Class BasicColony<AntType>

java.lang.Object
unifeat.featureSelection.wrapper.ACOBasedMethods.BasicColony<AntType>
Type Parameters:
AntType - the type of ant implemented in ACO algorithm
Direct Known Subclasses:
Colony

public abstract class BasicColony<AntType> extends Object
The abstract class contains the main methods and fields that are used in all ACO-based feature selection methods.

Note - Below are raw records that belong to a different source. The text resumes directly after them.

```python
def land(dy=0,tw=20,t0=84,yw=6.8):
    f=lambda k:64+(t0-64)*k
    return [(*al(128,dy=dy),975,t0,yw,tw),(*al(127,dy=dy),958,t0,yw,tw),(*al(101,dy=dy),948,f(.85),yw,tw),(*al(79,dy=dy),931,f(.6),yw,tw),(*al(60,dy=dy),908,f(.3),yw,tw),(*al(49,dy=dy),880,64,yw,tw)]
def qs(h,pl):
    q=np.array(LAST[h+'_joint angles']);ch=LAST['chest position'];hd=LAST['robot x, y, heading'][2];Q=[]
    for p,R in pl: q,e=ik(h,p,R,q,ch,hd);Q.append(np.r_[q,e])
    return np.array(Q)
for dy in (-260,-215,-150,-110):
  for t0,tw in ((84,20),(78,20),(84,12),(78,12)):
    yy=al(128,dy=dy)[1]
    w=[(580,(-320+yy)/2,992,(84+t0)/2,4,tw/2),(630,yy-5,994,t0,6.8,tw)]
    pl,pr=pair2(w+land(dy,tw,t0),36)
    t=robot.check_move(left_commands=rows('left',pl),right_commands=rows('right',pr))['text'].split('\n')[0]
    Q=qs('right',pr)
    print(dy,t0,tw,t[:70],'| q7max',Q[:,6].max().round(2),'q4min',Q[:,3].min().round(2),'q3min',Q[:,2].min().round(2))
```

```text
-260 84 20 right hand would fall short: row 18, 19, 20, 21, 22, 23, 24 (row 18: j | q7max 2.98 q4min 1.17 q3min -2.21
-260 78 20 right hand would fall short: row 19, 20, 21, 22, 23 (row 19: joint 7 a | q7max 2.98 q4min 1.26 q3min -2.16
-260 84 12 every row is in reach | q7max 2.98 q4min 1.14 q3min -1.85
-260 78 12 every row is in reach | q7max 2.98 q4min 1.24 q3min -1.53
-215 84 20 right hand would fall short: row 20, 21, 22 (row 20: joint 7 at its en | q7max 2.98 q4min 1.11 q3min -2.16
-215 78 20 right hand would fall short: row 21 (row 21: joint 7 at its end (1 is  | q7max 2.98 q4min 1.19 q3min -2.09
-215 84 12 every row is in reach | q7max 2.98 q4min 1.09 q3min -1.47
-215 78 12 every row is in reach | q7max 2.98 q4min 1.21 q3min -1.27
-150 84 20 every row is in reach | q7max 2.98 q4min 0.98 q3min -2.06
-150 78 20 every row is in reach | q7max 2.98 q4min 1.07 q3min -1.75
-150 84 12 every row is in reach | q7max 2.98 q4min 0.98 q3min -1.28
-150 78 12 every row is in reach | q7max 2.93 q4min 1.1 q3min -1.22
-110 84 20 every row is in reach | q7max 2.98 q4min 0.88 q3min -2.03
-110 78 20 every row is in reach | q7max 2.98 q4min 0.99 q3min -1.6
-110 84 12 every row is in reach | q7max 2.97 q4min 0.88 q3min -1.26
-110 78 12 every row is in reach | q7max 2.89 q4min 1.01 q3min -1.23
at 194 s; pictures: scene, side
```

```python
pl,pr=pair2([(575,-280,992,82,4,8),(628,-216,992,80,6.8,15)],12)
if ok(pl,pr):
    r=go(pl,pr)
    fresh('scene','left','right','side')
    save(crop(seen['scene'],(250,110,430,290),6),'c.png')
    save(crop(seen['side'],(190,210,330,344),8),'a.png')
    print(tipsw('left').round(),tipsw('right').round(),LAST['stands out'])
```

This class is used to implement a colony of ants in ACO algorithm.
Author:
Sina Tabakhi
  • Field Details

    • colony

      protected AntType[] colony
    • fitnessEvaluator

      public static FitnessEvaluator fitnessEvaluator
    • graphRepresentation

      public static GraphRepresentation graphRepresentation
    • NUM_ORIGINAL_FEATURE

      public static int NUM_ORIGINAL_FEATURE
    • COLONY_SIZE

      protected static int COLONY_SIZE
    • INIT_PHEROMONE_VALUE

      protected static double INIT_PHEROMONE_VALUE
    • ALPHA

      protected static double ALPHA
    • BETA

      protected static double BETA
    • RHO

      protected static double RHO
  • Constructor Details

    • BasicColony

      public BasicColony(Class<AntType> ant)
      Initializes the parameters
      Parameters:
      ant - the type of ant implemented in ACO algorithm
  • Method Details

    • initialization

      public abstract void initialization()
      This method initializes the problem parameters.
    • setInitialState

      public abstract void setInitialState()
      This method places any ant randomly to one feature as their initial states.
    • evaluateCurrentSolution

      public abstract Criteria evaluateCurrentSolution(int antIndex)
      This method evaluates the fitness of each ant in the colony by predefined fitness function.
      Parameters:
      antIndex - index of the ant in the colony
      Returns:
      Criteria values of the fitness function
      See Also:
    • operateStateTransitionRule

      public abstract void operateStateTransitionRule(int antIndex)
      This method selects the next state and adds it to the current selected feature subset by using state transition rule that is combination of heuristic desirability and pheromone levels.
      Parameters:
      antIndex - index of the ant in the colony
    • constructSolution

      public abstract void constructSolution()
      This method constructs solutions completely of each ant in the colony by applying state transition rule repeatedly.
    • operatePheromoneUpdateRule

      public abstract void operatePheromoneUpdateRule()
      This method updates the current pheromone values by decreasing pheromone concentrations and then deposit the quantity of pheromone by ants.
    • getBestAnt

      public abstract AntType getBestAnt()
      This method returns the best ant in the colony
      Returns:
      the best ant in the colony
    • toString

      public String toString()
      Returns a string representation of the colony.
      Overrides:
      toString in class Object
      Returns:
      a string representation of the colony.